The biologist expressed his hope that, once the population of lynx in Western Europe increases, with a little support from the authorities and investments to connect the territories that are now fragmented, the lynx will also repopulate the Italian territory.
„The new environmental policies will put more emphasis on caring for nature and the proper functioning of ecosystems. If we do not have forests, if we no longer have nature, we will not have water, oxygen and therefore we will not be able to survive as a species. The situation is quite serious at the moment and Europe has realized that it will have to make efforts, invest massively to save the environment”, says Andrea Gazzola.
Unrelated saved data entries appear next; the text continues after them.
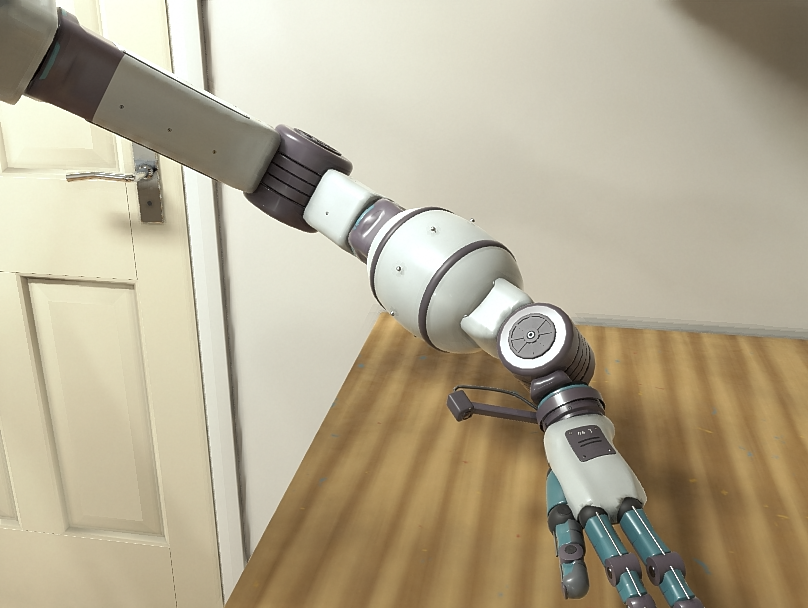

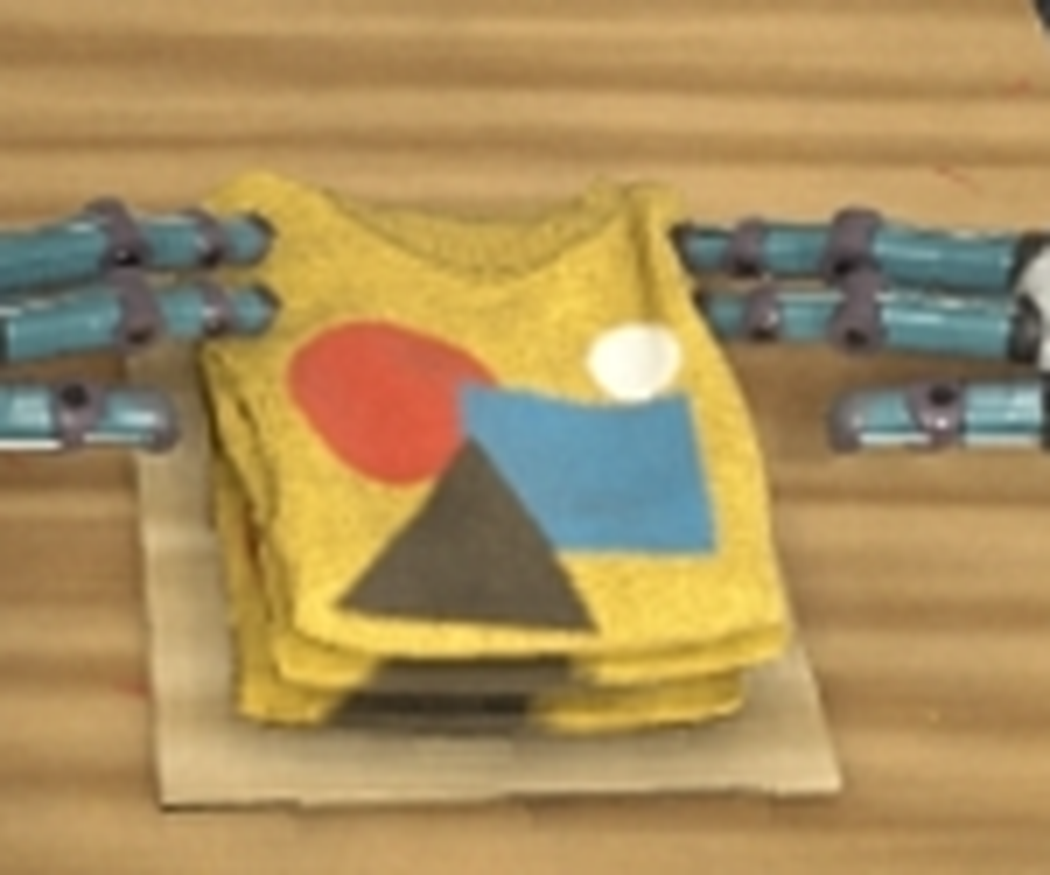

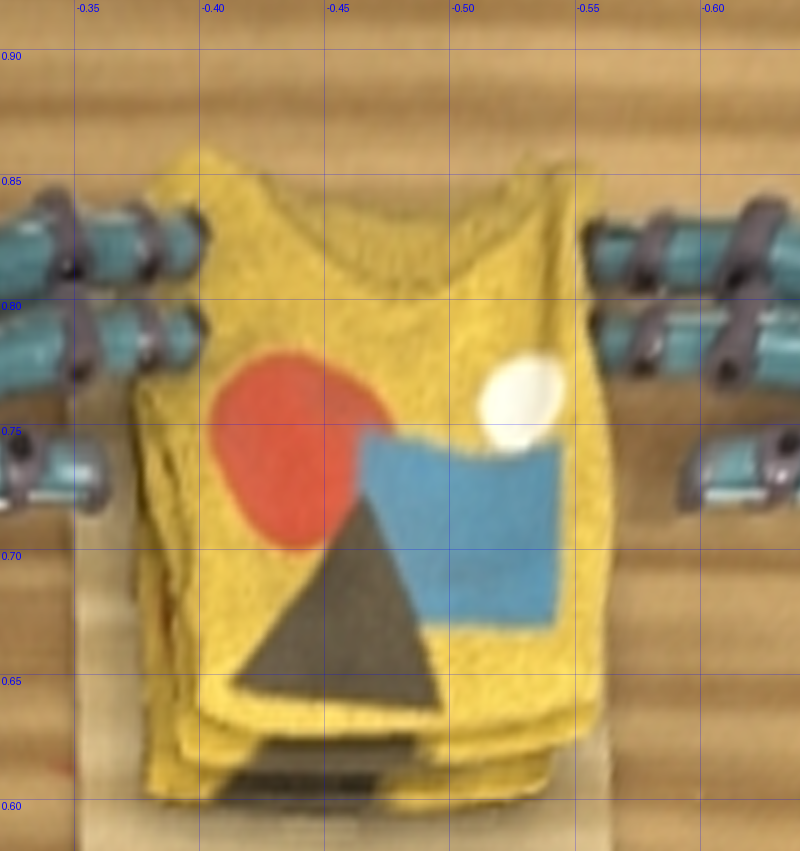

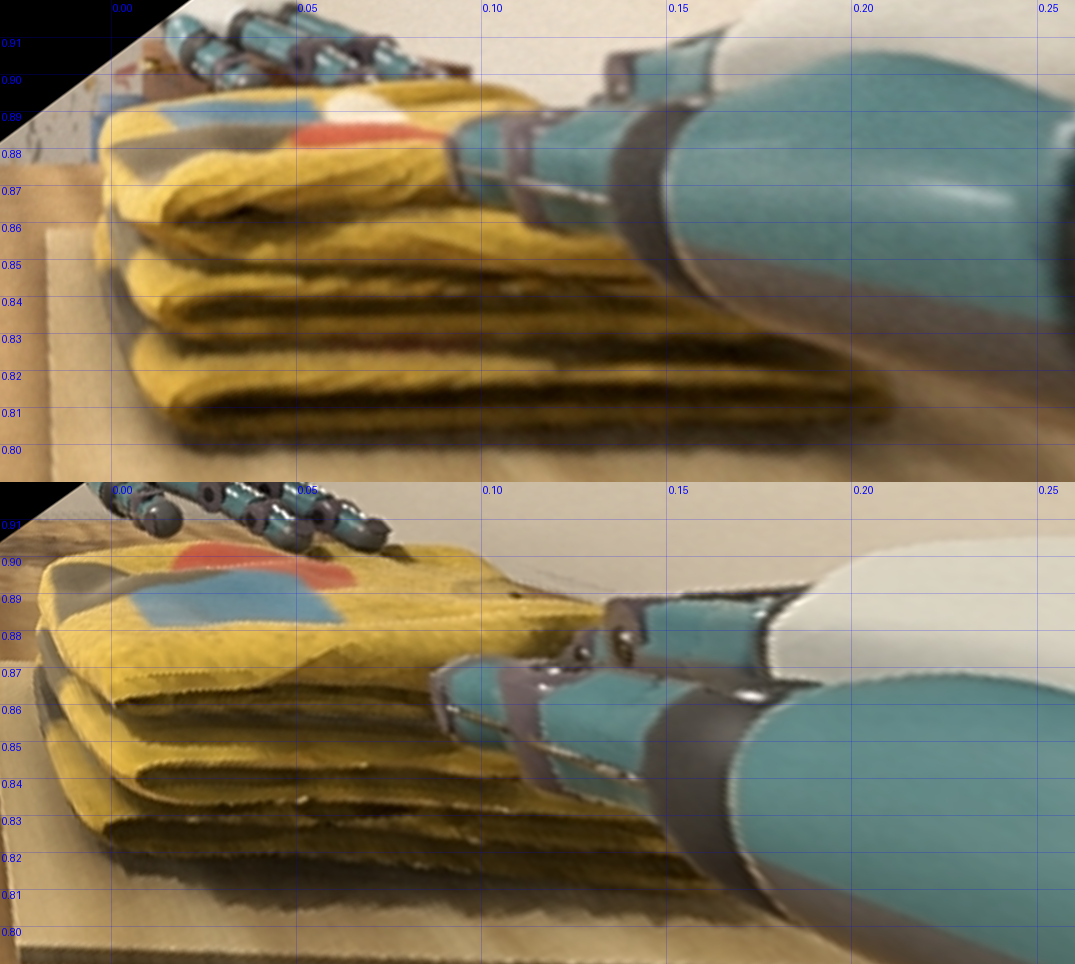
„Romania’s beauty is that it still has an environment in which people have a strong connection with the territory and the animals. If in Italy the shepherd is alarmed by the presence of carnivores, Romanian shepherds have a form of respect for these animals. They are aware that they are the ones encroaching on the animals’ territories. Italy has wonderful landscapes, but it still has a lot to invest in when it comes to carnivores. Those who come to study in Romania have the opportunity to see things that in the rest of Europe they can only dream of. Some say that Romania is one of the wildest places in Europe. Yes, it is true, but in a positive sense. Some see Romania as an economically disadvantaged country, but in reality, at this moment in time, Romania should be taken as a point of reference in terms of the environment and man’s connection with the ecosystem. If I had to choose where to live, I would definitely come to Romania. Fortunately, Europe has also begun to understand and invest much more in protecting the environment”, said the Italian biologist.
The project aimed at preventing the extinction of the lynx population in the Dinaric and southeastern Alps, LIFE Lynx, is an international project implemented in five countries – Italy, Slovenia, Croatia, Slovakia and Romania, between July 1, 2017 – March 31, 2024. The project is co-financed by the European Commission through the LIFE + Nature program.